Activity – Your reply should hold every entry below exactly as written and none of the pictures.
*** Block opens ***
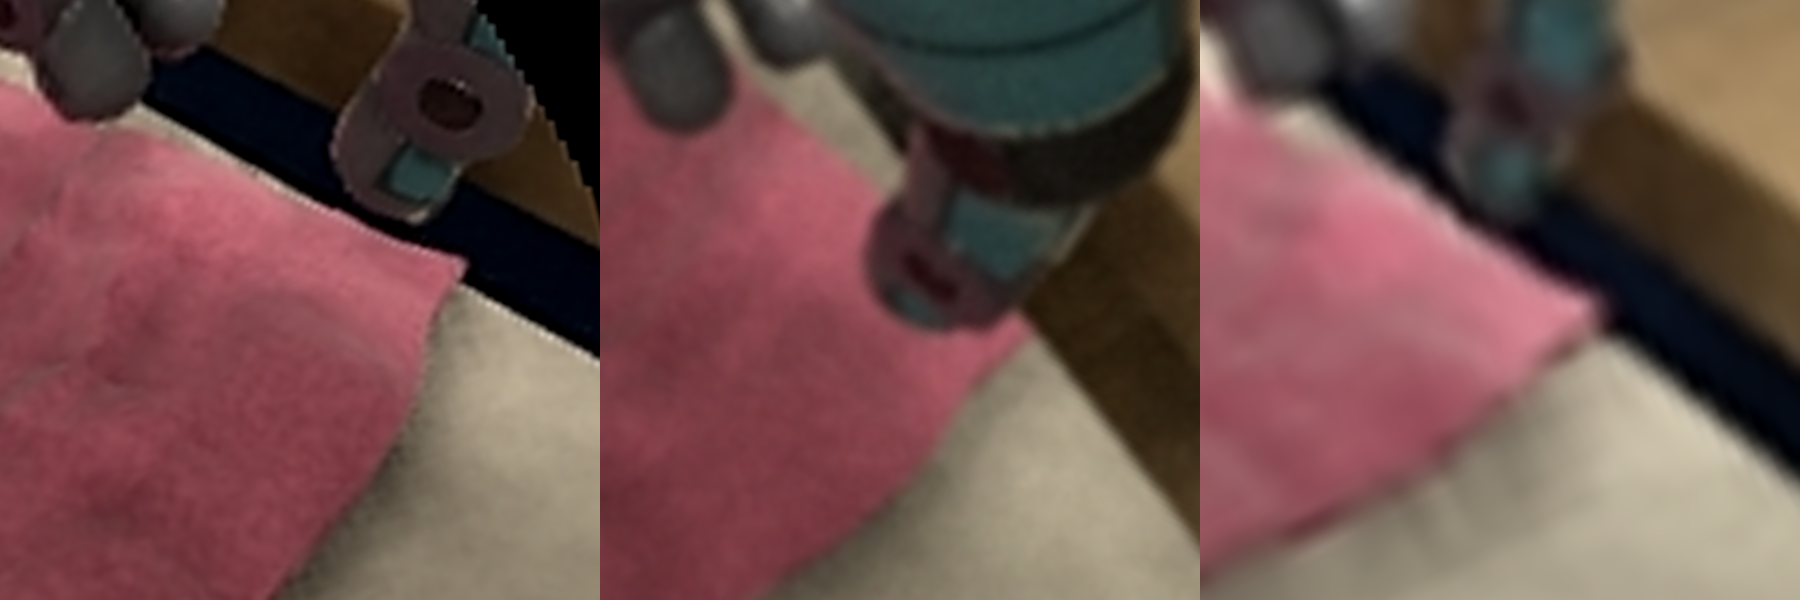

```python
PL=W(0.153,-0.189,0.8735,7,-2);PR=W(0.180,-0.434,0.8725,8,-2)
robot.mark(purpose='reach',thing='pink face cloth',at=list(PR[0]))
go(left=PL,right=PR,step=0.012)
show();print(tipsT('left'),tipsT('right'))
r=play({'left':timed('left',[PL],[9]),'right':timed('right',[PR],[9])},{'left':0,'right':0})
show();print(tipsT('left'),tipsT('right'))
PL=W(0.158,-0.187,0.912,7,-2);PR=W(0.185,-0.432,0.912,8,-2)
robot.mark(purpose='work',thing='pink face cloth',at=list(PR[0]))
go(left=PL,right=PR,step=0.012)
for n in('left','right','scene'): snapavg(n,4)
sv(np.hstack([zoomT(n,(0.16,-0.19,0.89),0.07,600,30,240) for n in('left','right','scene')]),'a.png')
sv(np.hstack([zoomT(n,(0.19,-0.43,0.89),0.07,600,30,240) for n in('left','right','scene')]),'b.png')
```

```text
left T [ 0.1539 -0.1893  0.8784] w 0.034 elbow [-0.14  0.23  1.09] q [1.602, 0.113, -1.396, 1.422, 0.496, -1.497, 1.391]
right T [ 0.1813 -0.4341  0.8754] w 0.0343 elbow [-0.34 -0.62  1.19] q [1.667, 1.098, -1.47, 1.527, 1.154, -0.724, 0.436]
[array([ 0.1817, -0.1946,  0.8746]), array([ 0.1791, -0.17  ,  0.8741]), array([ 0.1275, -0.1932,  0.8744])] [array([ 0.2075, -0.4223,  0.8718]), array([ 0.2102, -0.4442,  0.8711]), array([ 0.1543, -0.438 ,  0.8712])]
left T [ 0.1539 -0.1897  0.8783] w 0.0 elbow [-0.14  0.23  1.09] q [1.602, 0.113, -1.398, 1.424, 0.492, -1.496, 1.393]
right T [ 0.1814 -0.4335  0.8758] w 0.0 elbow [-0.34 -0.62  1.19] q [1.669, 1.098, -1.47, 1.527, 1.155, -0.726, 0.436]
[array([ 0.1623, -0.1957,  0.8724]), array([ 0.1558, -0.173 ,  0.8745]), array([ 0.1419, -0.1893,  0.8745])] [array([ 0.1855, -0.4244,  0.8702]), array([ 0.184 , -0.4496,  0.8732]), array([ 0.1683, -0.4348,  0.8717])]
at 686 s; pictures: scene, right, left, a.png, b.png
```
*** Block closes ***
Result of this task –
```python
PL=W(0.153,-0.189,0.8735,7,-2);PR=W(0.180,-0.434,0.8725,8,-2)
robot.mark(purpose='reach',thing='pink face cloth',at=list(PR[0]))
go(left=PL,right=PR,step=0.012)
show();print(tipsT('left'),tipsT('right'))
r=play({'left':timed('left',[PL],[9]),'right':timed('right',[PR],[9])},{'left':0,'right':0})
show();print(tipsT('left'),tipsT('right'))
PL=W(0.158,-0.187,0.912,7,-2);PR=W(0.185,-0.432,0.912,8,-2)
robot.mark(purpose='work',thing='pink face cloth',at=list(PR[0]))
go(left=PL,right=PR,step=0.012)
for n in('left','right','scene'): snapavg(n,4)
sv(np.hstack([zoomT(n,(0.16,-0.19,0.89),0.07,600,30,240) for n in('left','right','scene')]),'a.png')
sv(np.hstack([zoomT(n,(0.19,-0.43,0.89),0.07,600,30,240) for n in('left','right','scene')]),'b.png')
```

```text
left T [ 0.1539 -0.1893  0.8784] w 0.034 elbow [-0.14  0.23  1.09] q [1.602, 0.113, -1.396, 1.422, 0.496, -1.497, 1.391]
right T [ 0.1813 -0.4341  0.8754] w 0.0343 elbow [-0.34 -0.62  1.19] q [1.667, 1.098, -1.47, 1.527, 1.154, -0.724, 0.436]
[array([ 0.1817, -0.1946,  0.8746]), array([ 0.1791, -0.17  ,  0.8741]), array([ 0.1275, -0.1932,  0.8744])] [array([ 0.2075, -0.4223,  0.8718]), array([ 0.2102, -0.4442,  0.8711]), array([ 0.1543, -0.438 ,  0.8712])]
left T [ 0.1539 -0.1897  0.8783] w 0.0 elbow [-0.14  0.23  1.09] q [1.602, 0.113, -1.398, 1.424, 0.492, -1.496, 1.393]
right T [ 0.1814 -0.4335  0.8758] w 0.0 elbow [-0.34 -0.62  1.19] q [1.669, 1.098, -1.47, 1.527, 1.155, -0.726, 0.436]
[array([ 0.1623, -0.1957,  0.8724]), array([ 0.1558, -0.173 ,  0.8745]), array([ 0.1419, -0.1893,  0.8745])] [array([ 0.1855, -0.4244,  0.8702]), array([ 0.184 , -0.4496,  0.8732]), array([ 0.1683, -0.4348,  0.8717])]
at 686 s; pictures: scene, right, left, a.png, b.png
```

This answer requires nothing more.